The implementation fee can be a much higher amount than the initial planning fee, because at this point in your process the client should have already seen the magic (in other words, the value you can add for them). This might be in the form of clarity or certainty about the future, which are very high value for clients, or it might be a more tangible short term saving, like a tax win, or reduced fees on investments and pensions that can be quantified in cash.
If you are investing a lump sum of money, percentage based fees still work.
For example you might charge between 1%-3% of the money invested, depending on:
- The size of the amount invested.
- The value you have added to the client.
- The value the client perceives you have added.
- The time and effort it took to get the work done.
Other advisers I know charge hourly rates for implementation, or a flat fee agreed between them and the client. These are also perfectly sensible approaches to charging for implementation (although I’m not a huge fan of hourly rate charging per se).
In this part of the process you need to charge a fee that will cover all of your costs up to this point, and make you a profit. In your charging schedule you may wish to have a typical starting position and flex around it slightly on a case by case basis, depending on how the four factors outlined above interact.
If the work is insurance work that can still generate a commission payment, my advice is to take the commission payment in most circumstances, unless you feel that the amount you will be paid is out of all proportion to the time you’ve taken and the value you have added to the client.
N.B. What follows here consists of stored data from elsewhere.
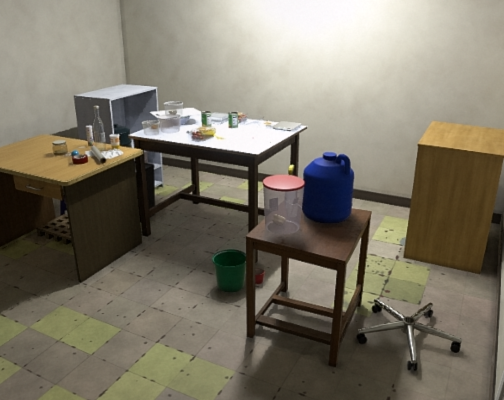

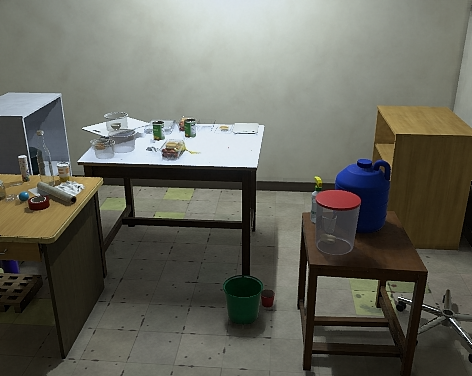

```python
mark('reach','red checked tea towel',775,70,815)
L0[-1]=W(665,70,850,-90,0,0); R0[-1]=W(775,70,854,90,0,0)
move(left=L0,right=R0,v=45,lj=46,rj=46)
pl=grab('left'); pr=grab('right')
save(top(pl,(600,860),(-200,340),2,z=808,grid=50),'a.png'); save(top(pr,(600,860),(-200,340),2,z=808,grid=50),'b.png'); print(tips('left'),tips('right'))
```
If there is an amount you feel is over the odds, you can offset it against future fees (like ongoing fees) or rebate some of it to the client. However, don’t sell yourself short on any of this work.
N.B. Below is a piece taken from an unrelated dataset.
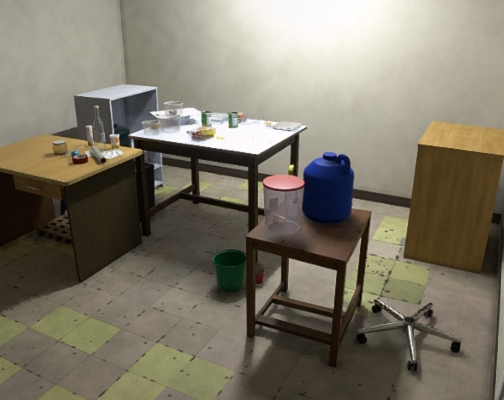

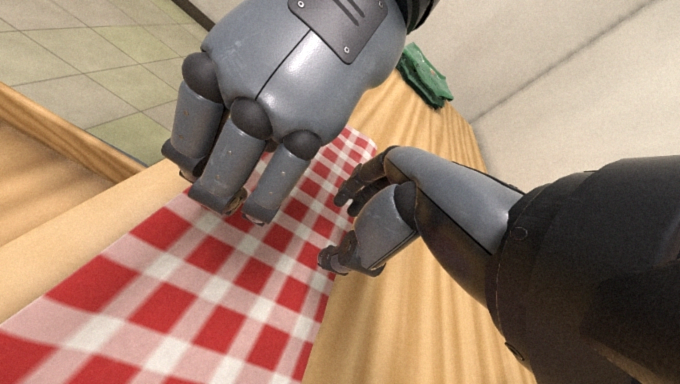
For example, a client arrives who is married with two children, debt, loads of expense and very little disposable cash flow. They require £750,000 of life insurance cover. You explain to them that they can go and buy it themselves dirt cheap from Tesco, but when they die the payout is likely to be taxed at 40% because it has not been properly structured (i.e. a cost of £300,000).
Alternatively, they can get you and your team to set it up properly using a trust structure to own the insurance policy. On death the full £750,000 will be available for the client’s family. In this situation the value added is £300,000. If the time taken is minimal, I have to be honest, I’m still comfortable with you taking a significant fee/commission for the job.
I really want you to charge for the value you add, not how long the job takes.